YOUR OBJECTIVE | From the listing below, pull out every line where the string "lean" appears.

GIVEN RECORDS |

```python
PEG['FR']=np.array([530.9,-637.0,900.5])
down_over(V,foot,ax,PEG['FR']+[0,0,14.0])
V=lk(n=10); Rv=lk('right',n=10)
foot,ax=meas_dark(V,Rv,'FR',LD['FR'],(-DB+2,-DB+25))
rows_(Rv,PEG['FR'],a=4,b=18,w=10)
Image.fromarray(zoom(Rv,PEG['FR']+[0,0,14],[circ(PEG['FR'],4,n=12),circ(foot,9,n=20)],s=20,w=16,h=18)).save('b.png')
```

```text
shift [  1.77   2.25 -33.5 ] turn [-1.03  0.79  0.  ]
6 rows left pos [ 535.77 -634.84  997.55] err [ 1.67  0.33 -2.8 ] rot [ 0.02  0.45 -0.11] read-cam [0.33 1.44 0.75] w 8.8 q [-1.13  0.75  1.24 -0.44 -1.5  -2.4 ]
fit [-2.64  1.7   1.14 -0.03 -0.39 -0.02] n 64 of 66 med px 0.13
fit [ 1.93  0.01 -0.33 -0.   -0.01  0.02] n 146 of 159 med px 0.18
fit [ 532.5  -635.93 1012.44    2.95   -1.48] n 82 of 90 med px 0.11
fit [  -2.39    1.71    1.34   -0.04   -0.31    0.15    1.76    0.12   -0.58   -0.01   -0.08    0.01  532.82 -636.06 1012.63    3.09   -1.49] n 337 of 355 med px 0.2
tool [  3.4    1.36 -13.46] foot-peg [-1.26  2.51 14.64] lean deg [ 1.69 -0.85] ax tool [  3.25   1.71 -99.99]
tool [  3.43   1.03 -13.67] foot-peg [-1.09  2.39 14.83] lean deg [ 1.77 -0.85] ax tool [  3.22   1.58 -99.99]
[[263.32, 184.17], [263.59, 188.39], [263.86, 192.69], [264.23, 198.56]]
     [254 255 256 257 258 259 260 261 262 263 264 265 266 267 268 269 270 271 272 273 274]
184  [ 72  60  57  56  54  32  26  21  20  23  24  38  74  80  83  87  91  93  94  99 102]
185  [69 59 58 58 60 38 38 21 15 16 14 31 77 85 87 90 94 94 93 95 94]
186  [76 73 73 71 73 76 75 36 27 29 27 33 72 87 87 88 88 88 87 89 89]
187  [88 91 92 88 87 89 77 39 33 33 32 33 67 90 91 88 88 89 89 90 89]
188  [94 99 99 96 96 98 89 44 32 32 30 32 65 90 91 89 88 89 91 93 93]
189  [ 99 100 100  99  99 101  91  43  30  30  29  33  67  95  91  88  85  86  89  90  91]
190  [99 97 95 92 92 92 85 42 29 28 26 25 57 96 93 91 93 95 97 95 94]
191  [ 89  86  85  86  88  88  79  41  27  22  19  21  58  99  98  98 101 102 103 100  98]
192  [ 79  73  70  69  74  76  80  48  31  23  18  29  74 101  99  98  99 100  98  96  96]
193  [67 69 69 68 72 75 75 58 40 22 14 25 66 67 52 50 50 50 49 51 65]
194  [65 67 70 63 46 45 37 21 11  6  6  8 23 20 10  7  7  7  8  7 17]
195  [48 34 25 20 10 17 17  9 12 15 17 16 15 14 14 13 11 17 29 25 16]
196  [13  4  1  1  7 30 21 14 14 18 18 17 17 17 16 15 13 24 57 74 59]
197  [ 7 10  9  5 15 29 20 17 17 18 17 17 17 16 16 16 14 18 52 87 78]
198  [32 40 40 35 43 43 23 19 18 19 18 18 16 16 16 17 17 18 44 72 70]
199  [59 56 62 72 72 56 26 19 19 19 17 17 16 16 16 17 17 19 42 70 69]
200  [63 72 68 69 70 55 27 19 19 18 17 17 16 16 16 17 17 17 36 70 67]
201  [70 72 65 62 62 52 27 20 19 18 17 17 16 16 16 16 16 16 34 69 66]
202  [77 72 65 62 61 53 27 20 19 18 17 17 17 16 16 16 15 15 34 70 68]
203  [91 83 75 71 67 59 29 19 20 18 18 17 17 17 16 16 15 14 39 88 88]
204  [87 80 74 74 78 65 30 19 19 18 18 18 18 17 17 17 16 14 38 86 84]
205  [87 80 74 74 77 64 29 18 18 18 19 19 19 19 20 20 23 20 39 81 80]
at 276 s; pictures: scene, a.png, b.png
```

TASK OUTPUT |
tool [  3.4    1.36 -13.46] foot-peg [-1.26  2.51 14.64] lean deg [ 1.69 -0.85] ax tool [  3.25   1.71 -99.99]
tool [  3.43   1.03 -13.67] foot-peg [-1.09  2.39 14.83] lean deg [ 1.77 -0.85] ax tool [  3.22   1.58 -99.99]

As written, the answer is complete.